Zuliawati sudah 7 tahun menjadi guru. Dia mengajar di Kabupaten Malinau. Daerah ini berbatasan langsung Serawak, Malaysia. Sejak jadi guru, Zuliawati ditugaskan mengajar di kelas awal.

Zuliawati merancang alat sederhana untuk mendeteksi kemampuan membaca anak. Alat itu berupa kartu huruf dan kata. Ide itu Ia dapat setelah mendapat berbagai pelatihan literasi kelas awal.

”Satu-persatu anak yang baru masuk sekolah, saya minta membaca kartu huruf dan kartu kata. Dari sana saya bisa mengindentifikasi mana anak yang butuh bimbingan khusus,” terangnya.

Baca juga: Kaltara, Kawal Tapal Batas Indonesia lewat Kolaborasi Literasi

Ia membimbing anak-anak di kelasnya sesuai dengan kemampuan membaca yang didapatnya dari tes bermain kartu tersebut.

“Anak yang belum mengenal huruf tidak bisa diajari mengeja. Jadi saya ajari mereka mengenal huruf dulu. Sementara anak-anak yang sudah belajar mengeja saya sodori kartu-kartu bergambar yang berisi kata,” ujarnya.

Zuliawati sadar betul, anak-anak belum bisa membaca itu harus mendapat bantuan khusus. Ia tidak bisa hanya mengandalkan jam pembelajaran.

Sudut baca tumbuhkan minat

 

Ia juga menemukan beberapa orangtua siswa tidak bisa membaca. Sehingga tidak mungkin Ia mengandalkan orangtua sepenuhnya untuk membantu anak membaca. “Saya harus meluangkan waktu tambahan untuk membantu anak-anak ini,” tukas lulusan pendidikan guru sekolah dasar (PGSD).

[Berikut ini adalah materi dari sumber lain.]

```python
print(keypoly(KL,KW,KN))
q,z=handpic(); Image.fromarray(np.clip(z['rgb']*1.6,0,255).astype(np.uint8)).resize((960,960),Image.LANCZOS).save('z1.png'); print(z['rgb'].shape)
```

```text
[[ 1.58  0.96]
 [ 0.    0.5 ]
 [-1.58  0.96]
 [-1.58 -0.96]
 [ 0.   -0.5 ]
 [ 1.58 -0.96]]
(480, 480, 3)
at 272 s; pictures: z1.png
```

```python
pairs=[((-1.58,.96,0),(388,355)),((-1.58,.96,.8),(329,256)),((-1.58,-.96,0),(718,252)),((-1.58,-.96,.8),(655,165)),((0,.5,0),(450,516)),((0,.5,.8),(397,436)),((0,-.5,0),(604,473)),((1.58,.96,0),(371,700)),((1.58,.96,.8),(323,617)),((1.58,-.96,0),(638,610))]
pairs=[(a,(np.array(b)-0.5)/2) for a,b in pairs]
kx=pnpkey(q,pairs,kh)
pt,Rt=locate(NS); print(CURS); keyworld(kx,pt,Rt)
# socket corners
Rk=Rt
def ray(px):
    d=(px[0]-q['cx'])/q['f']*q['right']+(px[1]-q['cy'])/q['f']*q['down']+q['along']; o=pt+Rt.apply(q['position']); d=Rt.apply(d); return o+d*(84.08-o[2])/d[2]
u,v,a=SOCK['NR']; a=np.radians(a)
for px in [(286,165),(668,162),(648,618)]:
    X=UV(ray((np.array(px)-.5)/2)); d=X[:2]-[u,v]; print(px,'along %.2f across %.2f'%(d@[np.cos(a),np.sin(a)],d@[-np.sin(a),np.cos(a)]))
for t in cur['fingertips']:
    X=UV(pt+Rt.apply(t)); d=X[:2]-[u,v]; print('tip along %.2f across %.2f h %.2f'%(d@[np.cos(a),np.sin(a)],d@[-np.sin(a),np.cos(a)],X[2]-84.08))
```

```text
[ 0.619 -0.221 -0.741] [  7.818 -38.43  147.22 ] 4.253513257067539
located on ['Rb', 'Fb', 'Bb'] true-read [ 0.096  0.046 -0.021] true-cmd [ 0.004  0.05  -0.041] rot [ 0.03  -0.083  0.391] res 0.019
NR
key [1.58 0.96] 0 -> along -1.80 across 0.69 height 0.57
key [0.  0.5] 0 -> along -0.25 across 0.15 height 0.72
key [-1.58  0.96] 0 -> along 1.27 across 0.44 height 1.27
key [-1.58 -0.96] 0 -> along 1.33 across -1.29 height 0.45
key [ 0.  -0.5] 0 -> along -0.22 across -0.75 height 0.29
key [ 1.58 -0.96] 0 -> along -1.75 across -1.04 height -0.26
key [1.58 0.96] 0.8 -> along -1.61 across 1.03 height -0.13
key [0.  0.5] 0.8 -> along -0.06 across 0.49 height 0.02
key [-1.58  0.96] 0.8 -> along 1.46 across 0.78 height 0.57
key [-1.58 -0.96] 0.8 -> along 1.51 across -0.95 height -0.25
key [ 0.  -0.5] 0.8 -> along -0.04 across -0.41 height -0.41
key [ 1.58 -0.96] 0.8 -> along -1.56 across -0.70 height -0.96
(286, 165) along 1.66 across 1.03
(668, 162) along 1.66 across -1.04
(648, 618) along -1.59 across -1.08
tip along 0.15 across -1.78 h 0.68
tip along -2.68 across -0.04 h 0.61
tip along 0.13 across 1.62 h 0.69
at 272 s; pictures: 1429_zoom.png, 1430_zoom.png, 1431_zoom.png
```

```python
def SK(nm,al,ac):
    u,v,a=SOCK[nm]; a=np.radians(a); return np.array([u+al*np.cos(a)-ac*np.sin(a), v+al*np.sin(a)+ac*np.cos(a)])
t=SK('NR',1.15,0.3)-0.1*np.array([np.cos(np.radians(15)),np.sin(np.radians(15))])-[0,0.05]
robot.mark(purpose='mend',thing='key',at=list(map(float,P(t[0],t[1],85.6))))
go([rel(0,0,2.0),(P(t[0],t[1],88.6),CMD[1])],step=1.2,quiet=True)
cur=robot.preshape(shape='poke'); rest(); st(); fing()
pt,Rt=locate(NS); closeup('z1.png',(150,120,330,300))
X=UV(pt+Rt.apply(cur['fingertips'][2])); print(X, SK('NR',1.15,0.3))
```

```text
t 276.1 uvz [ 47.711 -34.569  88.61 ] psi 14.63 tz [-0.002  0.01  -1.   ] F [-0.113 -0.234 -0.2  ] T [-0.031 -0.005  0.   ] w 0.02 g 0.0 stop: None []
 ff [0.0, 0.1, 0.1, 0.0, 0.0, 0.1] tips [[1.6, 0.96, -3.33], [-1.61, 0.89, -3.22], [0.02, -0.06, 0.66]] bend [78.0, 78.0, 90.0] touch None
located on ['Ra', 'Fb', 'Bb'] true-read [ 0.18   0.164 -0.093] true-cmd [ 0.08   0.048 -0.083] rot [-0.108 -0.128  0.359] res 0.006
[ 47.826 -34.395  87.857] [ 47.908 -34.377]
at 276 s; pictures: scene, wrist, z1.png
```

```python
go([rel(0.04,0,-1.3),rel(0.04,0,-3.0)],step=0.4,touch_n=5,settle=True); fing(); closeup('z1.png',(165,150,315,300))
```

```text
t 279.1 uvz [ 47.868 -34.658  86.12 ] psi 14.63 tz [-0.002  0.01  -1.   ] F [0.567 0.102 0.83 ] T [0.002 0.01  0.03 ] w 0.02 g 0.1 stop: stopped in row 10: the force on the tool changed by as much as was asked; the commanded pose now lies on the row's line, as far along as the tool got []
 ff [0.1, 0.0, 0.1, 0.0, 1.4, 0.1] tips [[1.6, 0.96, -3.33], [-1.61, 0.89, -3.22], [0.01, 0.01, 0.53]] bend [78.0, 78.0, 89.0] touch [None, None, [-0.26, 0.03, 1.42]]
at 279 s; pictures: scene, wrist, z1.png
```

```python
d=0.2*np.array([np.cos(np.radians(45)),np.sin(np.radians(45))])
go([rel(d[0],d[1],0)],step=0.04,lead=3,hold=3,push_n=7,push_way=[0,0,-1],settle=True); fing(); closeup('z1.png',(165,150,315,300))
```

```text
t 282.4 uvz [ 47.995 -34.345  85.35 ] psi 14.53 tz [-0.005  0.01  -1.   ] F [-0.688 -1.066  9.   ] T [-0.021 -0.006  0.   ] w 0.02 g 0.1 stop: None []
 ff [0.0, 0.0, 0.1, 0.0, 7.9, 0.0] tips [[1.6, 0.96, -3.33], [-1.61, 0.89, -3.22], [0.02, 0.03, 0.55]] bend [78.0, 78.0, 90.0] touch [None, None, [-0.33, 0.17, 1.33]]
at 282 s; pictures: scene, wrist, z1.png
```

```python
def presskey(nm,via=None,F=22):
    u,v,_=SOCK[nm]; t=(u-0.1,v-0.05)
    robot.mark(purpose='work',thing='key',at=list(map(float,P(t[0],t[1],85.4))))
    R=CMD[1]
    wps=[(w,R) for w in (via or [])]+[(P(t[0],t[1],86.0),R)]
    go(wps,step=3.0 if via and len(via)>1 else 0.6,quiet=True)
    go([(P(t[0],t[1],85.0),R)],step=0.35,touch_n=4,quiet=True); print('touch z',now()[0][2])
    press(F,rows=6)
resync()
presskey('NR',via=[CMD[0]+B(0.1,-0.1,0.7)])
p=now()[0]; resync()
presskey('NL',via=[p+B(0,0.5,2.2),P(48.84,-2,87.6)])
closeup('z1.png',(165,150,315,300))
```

Sepulang sekolah, Zuliawati melakukan bimbingan khusus. Ia memberikan layanan itu secara sukarela. Setiap hari selama 20 menit, anak-anak yang lamban membaca dilatih membaca dengan berbagai metode.

Halaman:
Punya opini tentang artikel yang baru Kamu baca? Tulis pendapat Kamu di Bagian Komentar!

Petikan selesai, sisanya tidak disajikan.